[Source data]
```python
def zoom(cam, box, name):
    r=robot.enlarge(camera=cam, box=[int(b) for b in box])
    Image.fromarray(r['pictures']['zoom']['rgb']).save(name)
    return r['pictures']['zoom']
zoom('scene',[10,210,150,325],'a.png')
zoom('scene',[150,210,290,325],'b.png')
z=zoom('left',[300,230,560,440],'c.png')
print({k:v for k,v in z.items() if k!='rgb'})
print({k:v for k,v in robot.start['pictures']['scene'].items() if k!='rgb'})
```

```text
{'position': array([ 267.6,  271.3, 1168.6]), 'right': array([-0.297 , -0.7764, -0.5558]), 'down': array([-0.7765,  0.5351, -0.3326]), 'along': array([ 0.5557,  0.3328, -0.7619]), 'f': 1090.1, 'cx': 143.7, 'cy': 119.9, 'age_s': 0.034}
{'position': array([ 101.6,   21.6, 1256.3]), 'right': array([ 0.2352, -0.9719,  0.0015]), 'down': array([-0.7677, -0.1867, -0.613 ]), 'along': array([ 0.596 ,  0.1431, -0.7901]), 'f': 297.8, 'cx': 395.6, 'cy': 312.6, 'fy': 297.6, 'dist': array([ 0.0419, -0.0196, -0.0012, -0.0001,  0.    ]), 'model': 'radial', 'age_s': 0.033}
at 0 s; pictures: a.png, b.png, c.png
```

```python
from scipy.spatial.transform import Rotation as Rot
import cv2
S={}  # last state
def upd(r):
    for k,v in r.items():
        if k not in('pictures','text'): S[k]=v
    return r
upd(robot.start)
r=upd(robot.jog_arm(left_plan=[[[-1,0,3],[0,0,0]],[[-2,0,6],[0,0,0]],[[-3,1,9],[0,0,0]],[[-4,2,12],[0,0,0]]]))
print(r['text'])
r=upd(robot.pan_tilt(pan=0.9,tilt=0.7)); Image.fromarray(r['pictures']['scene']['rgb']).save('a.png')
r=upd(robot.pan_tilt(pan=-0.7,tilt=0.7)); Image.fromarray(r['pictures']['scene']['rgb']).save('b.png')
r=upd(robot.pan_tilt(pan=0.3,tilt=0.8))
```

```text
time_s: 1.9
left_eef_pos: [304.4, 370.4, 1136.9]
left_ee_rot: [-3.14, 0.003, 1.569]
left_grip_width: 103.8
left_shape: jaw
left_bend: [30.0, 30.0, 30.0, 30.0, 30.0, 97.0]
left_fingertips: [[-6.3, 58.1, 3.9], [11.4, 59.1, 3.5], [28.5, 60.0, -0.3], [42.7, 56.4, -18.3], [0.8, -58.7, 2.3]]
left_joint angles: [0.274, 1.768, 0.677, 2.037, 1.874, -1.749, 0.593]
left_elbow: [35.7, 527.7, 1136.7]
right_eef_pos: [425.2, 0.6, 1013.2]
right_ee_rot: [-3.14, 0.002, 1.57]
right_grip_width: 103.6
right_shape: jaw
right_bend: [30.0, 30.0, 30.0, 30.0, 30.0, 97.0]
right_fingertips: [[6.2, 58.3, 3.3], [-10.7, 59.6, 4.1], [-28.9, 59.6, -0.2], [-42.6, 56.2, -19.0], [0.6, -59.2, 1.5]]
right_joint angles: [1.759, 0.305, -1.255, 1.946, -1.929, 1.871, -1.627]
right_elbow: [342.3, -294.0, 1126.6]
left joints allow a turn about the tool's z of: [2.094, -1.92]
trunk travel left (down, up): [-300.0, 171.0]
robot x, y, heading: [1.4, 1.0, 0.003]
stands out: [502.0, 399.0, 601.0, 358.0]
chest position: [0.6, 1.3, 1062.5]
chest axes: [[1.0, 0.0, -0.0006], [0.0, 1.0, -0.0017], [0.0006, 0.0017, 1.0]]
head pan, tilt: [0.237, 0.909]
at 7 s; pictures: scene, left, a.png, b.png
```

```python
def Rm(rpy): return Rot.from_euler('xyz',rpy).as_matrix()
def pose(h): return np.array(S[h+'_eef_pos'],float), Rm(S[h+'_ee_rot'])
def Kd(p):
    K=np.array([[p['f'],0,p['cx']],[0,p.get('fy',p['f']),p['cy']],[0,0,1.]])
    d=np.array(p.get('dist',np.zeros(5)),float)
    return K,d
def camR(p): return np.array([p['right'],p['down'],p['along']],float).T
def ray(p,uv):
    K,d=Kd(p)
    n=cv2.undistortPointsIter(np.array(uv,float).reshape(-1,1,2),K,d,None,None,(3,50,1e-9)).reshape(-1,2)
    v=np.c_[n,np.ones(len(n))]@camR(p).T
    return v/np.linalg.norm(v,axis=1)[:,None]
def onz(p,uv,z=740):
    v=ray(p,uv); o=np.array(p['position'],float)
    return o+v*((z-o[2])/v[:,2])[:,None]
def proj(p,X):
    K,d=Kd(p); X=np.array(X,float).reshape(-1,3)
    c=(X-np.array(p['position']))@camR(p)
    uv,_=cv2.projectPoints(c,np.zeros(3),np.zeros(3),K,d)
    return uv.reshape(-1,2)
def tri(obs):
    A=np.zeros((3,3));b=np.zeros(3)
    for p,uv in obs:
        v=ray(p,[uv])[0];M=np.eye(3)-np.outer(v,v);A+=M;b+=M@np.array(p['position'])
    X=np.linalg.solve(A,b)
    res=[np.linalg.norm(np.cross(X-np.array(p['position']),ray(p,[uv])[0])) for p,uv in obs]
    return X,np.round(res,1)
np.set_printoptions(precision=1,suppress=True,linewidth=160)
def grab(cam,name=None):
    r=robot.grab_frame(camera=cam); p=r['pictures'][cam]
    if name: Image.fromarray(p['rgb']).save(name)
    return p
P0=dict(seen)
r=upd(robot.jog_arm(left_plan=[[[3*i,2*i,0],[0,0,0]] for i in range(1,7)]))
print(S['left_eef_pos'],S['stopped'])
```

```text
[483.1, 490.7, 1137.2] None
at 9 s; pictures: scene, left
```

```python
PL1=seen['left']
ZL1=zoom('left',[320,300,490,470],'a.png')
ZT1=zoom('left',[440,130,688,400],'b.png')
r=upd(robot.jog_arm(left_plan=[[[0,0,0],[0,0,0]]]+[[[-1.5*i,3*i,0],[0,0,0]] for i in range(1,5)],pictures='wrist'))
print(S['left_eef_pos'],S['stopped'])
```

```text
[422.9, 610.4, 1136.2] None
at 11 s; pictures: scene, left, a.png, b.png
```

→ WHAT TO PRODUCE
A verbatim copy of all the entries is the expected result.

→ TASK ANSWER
```python
def zoom(cam, box, name):
    r=robot.enlarge(camera=cam, box=[int(b) for b in box])
    Image.fromarray(r['pictures']['zoom']['rgb']).save(name)
    return r['pictures']['zoom']
zoom('scene',[10,210,150,325],'a.png')
zoom('scene',[150,210,290,325],'b.png')
z=zoom('left',[300,230,560,440],'c.png')
print({k:v for k,v in z.items() if k!='rgb'})
print({k:v for k,v in robot.start['pictures']['scene'].items() if k!='rgb'})
```

```text
{'position': array([ 267.6,  271.3, 1168.6]), 'right': array([-0.297 , -0.7764, -0.5558]), 'down': array([-0.7765,  0.5351, -0.3326]), 'along': array([ 0.5557,  0.3328, -0.7619]), 'f': 1090.1, 'cx': 143.7, 'cy': 119.9, 'age_s': 0.034}
{'position': array([ 101.6,   21.6, 1256.3]), 'right': array([ 0.2352, -0.9719,  0.0015]), 'down': array([-0.7677, -0.1867, -0.613 ]), 'along': array([ 0.596 ,  0.1431, -0.7901]), 'f': 297.8, 'cx': 395.6, 'cy': 312.6, 'fy': 297.6, 'dist': array([ 0.0419, -0.0196, -0.0012, -0.0001,  0.    ]), 'model': 'radial', 'age_s': 0.033}
at 0 s; pictures: a.png, b.png, c.png
```

```python
from scipy.spatial.transform import Rotation as Rot
import cv2
S={}  # last state
def upd(r):
    for k,v in r.items():
        if k not in('pictures','text'): S[k]=v
    return r
upd(robot.start)
r=upd(robot.jog_arm(left_plan=[[[-1,0,3],[0,0,0]],[[-2,0,6],[0,0,0]],[[-3,1,9],[0,0,0]],[[-4,2,12],[0,0,0]]]))
print(r['text'])
r=upd(robot.pan_tilt(pan=0.9,tilt=0.7)); Image.fromarray(r['pictures']['scene']['rgb']).save('a.png')
r=upd(robot.pan_tilt(pan=-0.7,tilt=0.7)); Image.fromarray(r['pictures']['scene']['rgb']).save('b.png')
r=upd(robot.pan_tilt(pan=0.3,tilt=0.8))
```

```text
time_s: 1.9
left_eef_pos: [304.4, 370.4, 1136.9]
left_ee_rot: [-3.14, 0.003, 1.569]
left_grip_width: 103.8
left_shape: jaw
left_bend: [30.0, 30.0, 30.0, 30.0, 30.0, 97.0]
left_fingertips: [[-6.3, 58.1, 3.9], [11.4, 59.1, 3.5], [28.5, 60.0, -0.3], [42.7, 56.4, -18.3], [0.8, -58.7, 2.3]]
left_joint angles: [0.274, 1.768, 0.677, 2.037, 1.874, -1.749, 0.593]
left_elbow: [35.7, 527.7, 1136.7]
right_eef_pos: [425.2, 0.6, 1013.2]
right_ee_rot: [-3.14, 0.002, 1.57]
right_grip_width: 103.6
right_shape: jaw
right_bend: [30.0, 30.0, 30.0, 30.0, 30.0, 97.0]
right_fingertips: [[6.2, 58.3, 3.3], [-10.7, 59.6, 4.1], [-28.9, 59.6, -0.2], [-42.6, 56.2, -19.0], [0.6, -59.2, 1.5]]
right_joint angles: [1.759, 0.305, -1.255, 1.946, -1.929, 1.871, -1.627]
right_elbow: [342.3, -294.0, 1126.6]
left joints allow a turn about the tool's z of: [2.094, -1.92]
trunk travel left (down, up): [-300.0, 171.0]
robot x, y, heading: [1.4, 1.0, 0.003]
stands out: [502.0, 399.0, 601.0, 358.0]
chest position: [0.6, 1.3, 1062.5]
chest axes: [[1.0, 0.0, -0.0006], [0.0, 1.0, -0.0017], [0.0006, 0.0017, 1.0]]
head pan, tilt: [0.237, 0.909]
at 7 s; pictures: scene, left, a.png, b.png
```

```python
def Rm(rpy): return Rot.from_euler('xyz',rpy).as_matrix()
def pose(h): return np.array(S[h+'_eef_pos'],float), Rm(S[h+'_ee_rot'])
def Kd(p):
    K=np.array([[p['f'],0,p['cx']],[0,p.get('fy',p['f']),p['cy']],[0,0,1.]])
    d=np.array(p.get('dist',np.zeros(5)),float)
    return K,d
def camR(p): return np.array([p['right'],p['down'],p['along']],float).T
def ray(p,uv):
    K,d=Kd(p)
    n=cv2.undistortPointsIter(np.array(uv,float).reshape(-1,1,2),K,d,None,None,(3,50,1e-9)).reshape(-1,2)
    v=np.c_[n,np.ones(len(n))]@camR(p).T
    return v/np.linalg.norm(v,axis=1)[:,None]
def onz(p,uv,z=740):
    v=ray(p,uv); o=np.array(p['position'],float)
    return o+v*((z-o[2])/v[:,2])[:,None]
def proj(p,X):
    K,d=Kd(p); X=np.array(X,float).reshape(-1,3)
    c=(X-np.array(p['position']))@camR(p)
    uv,_=cv2.projectPoints(c,np.zeros(3),np.zeros(3),K,d)
    return uv.reshape(-1,2)
def tri(obs):
    A=np.zeros((3,3));b=np.zeros(3)
    for p,uv in obs:
        v=ray(p,[uv])[0];M=np.eye(3)-np.outer(v,v);A+=M;b+=M@np.array(p['position'])
    X=np.linalg.solve(A,b)
    res=[np.linalg.norm(np.cross(X-np.array(p['position']),ray(p,[uv])[0])) for p,uv in obs]
    return X,np.round(res,1)
np.set_printoptions(precision=1,suppress=True,linewidth=160)
def grab(cam,name=None):
    r=robot.grab_frame(camera=cam); p=r['pictures'][cam]
    if name: Image.fromarray(p['rgb']).save(name)
    return p
P0=dict(seen)
r=upd(robot.jog_arm(left_plan=[[[3*i,2*i,0],[0,0,0]] for i in range(1,7)]))
print(S['left_eef_pos'],S['stopped'])
```

```text
[483.1, 490.7, 1137.2] None
at 9 s; pictures: scene, left
```

```python
PL1=seen['left']
ZL1=zoom('left',[320,300,490,470],'a.png')
ZT1=zoom('left',[440,130,688,400],'b.png')
r=upd(robot.jog_arm(left_plan=[[[0,0,0],[0,0,0]]]+[[[-1.5*i,3*i,0],[0,0,0]] for i in range(1,5)],pictures='wrist'))
print(S['left_eef_pos'],S['stopped'])
```

```text
[422.9, 610.4, 1136.2] None
at 11 s; pictures: scene, left, a.png, b.png
```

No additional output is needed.